1
votes

Prism can create an unneeded ViewModel if you have a one-arg constructor on your view. I am trying to understand how this can be avoided, or, if I can design something to work differently. Here is what happens.

The XAML view declares ViewModelLocator.AutoWireViewModel:

mvvm:ViewModelLocator.AutoWireViewModel="True"

And the class declares two constructors:

public partial class MainWindow
{
    public MainWindow()
    {
        InitializeComponent();
    }

    public MainWindow(MainWindowViewModel viewModel)
    {
        InitializeComponent();
        DataContext = viewModel;
    }
}

There is a reason that I declare the one-arg constructor: it is because the ViewModel is serializable; and when deserialized, the view is constructed by explicitly invoking that constructor with the restored ViewModel.
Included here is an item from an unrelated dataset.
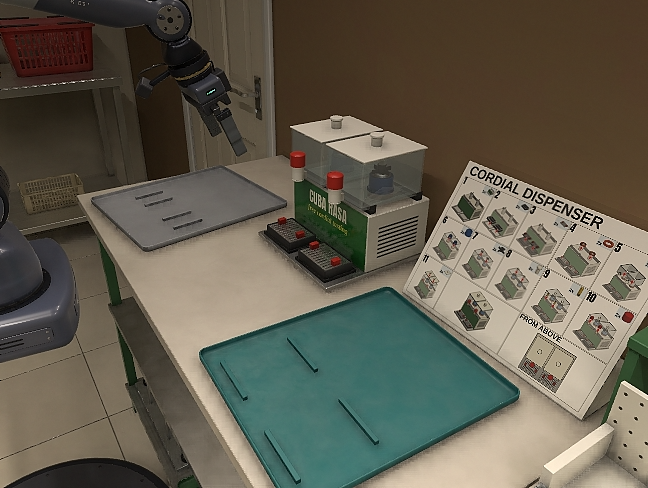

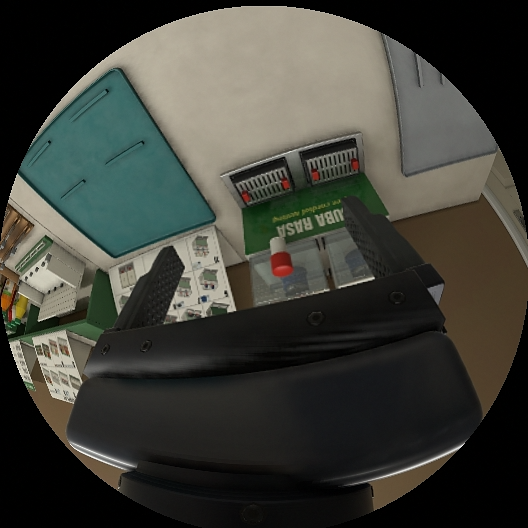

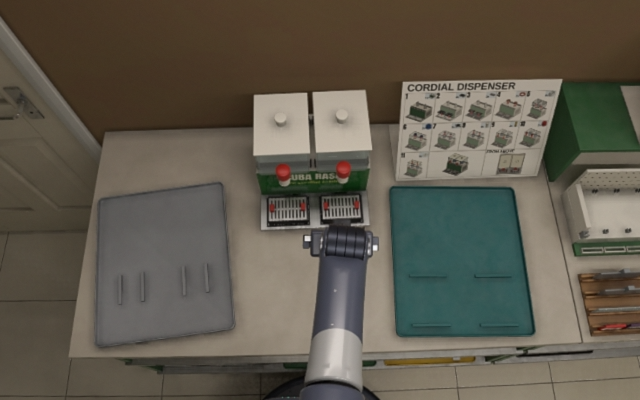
But the issue can happen in two ways.

First, when you invoke the one-arg constructor:

MainWindowViewModel viewModel = new MainWindowViewModel();
MainWindow window = new MainWindow(viewModel);

Then Prism constructs the view, and that invokes the ViewModelLocator from the XAML, which creates and sets a ViewModel ... And then your explicit argument is set; replacing the auto-created instance (or if you reverse the lines in the constructor, than your explicit argument is actually wiped off).

AND, perhaps unexpectedly, or perhaps by some folly in my understanding, or some other unknown design aspect, it ALSO will happen if you resolve the view from the Container --- you might do this expecting to invoke the default constructor for the view; but that in fact does not happen; and, once again you will create two ViewModels:

MainWindow window = Container.Resolve<MainWindow>();

This line of code actually begins by discovering the one-arg constructor on the View, and then RESOLVING a ViewModel and invoking that constructor ... which again triggers the XAML auto-ViewModel; and then your one-arg constructor continues to wipe off the auto-ViewModel ...
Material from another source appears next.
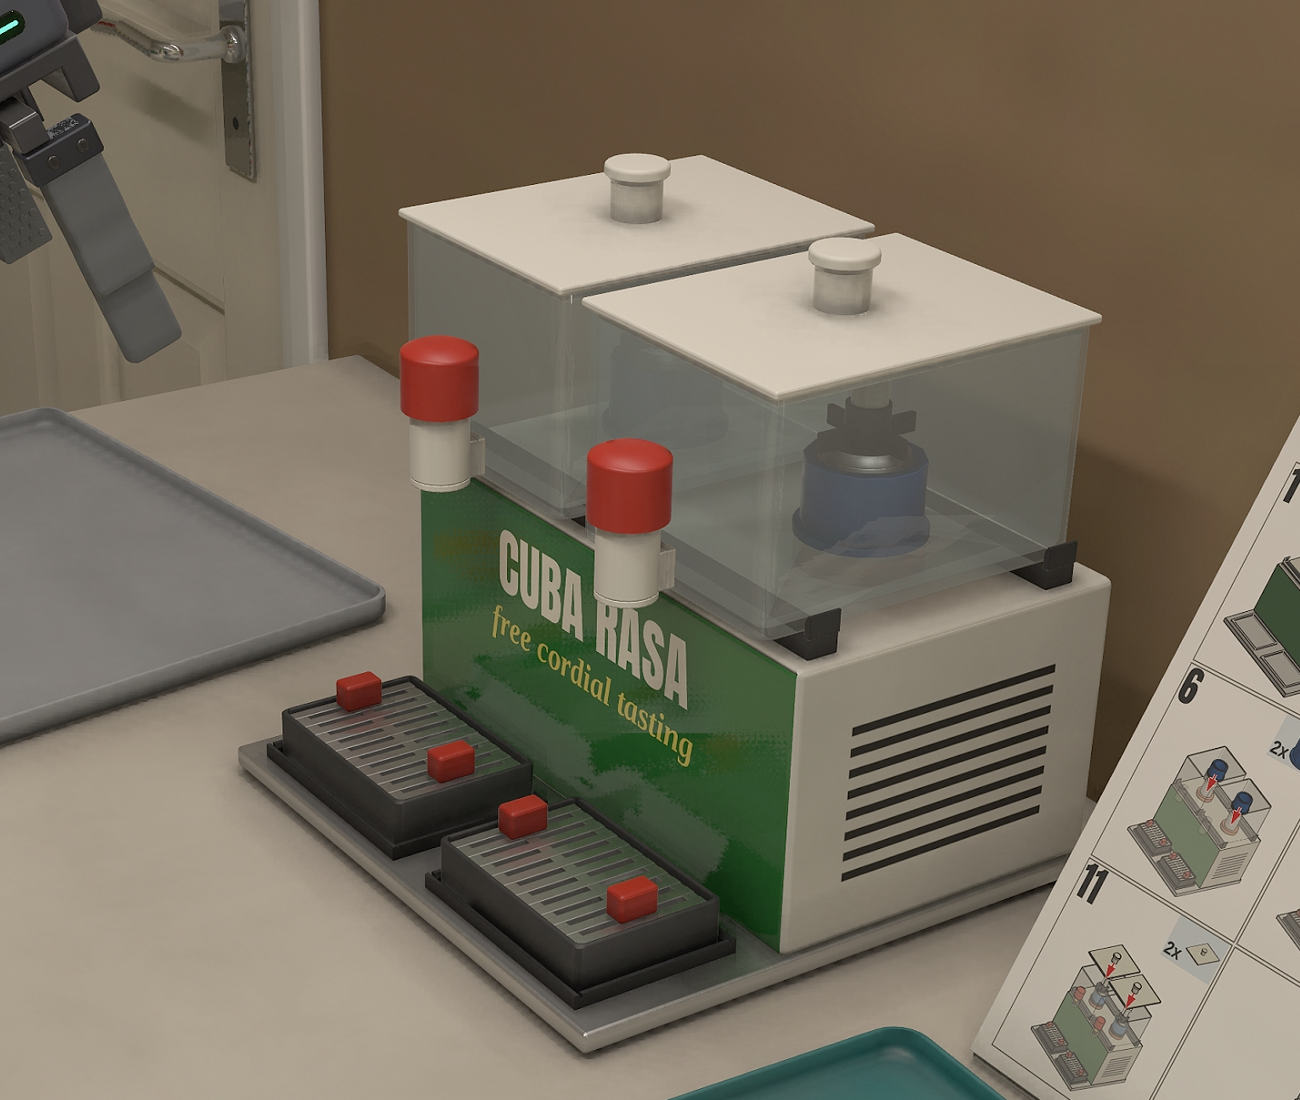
It's consuming resources; and in fact, I tripped an exception where the view was binding based on some other state that was inconsistent with the ViewModel that I was expecting to explicitly be set.

I can't see a way to defeat the auto-created instance, and so I am not seeing how to invoke a one-arg constructor around the AutoWireViewModel behavior; or, how to resolve the view from the Container and avoid two ViewModels being created.

Perhaps resolving the View from the Container is abuse if it hasn't been registered, but the one-arg constructor seems to be reasonable, and it creates two instances ...

Is there some way? [Perhaps you can customize that behavior to check for an existing DataContext and then not set it if present ... or something along those lines?]

I created a simple example on GitHub:

https://github.com/steevcoco/PrismAutoCreatesViewModelTwice

2
Why do you want to deserialize a view model? A view model does not contain anything worth serializing, it just provides data (that it gets from one or more servcies) in a format easily consumable by the view and commands for the view to bind to that change the data (through the same or different services) - Haukinger
It's possible that I'll refactor that; but it's because I have a complex tree for a DataGrid: 4 primary classes and almost 2 dozen descriptors that can update live in an editing window; and make up a dynamic data stream with view-customizing features (cell layouts, data sources, fonts, colors, behaviors). The tree simply models what the user sees. Everything is DataContext and can serialize state ... I could consider refactoring but there would be another level of abstraction and more code to handle saving view-customizing state in classes outside of the ViewModels ... Perhaps it will happen! - Steven Coco
I am struggling to find value in any of this. As Brian says below, pick one approach and use it. You are creating issues, not solving them. - R. Richards

2 Answers

2
votes

To be clear here, Prism isn't creating the ViewModel twice. You are. You do it once in the code behind with the ctor, and you do it again with the ViewModelLocator. Pick one approach and use it. There is no need to have two different ways of setting the VM on the same View.

You should read up on containers and how they work. That will help your understanding of what is going on here. Every thing is working exactly as it should.

0
votes

Well, for what it's worth, I have actually implemented a custom ViewModelLocator that works around this behavior. It is somewhat crude: it simply first checks if the current DataContext is non-null; and if so, the AutoWire will not create or set a Viewmodel.

I have updated the code in the repository for anyone interested.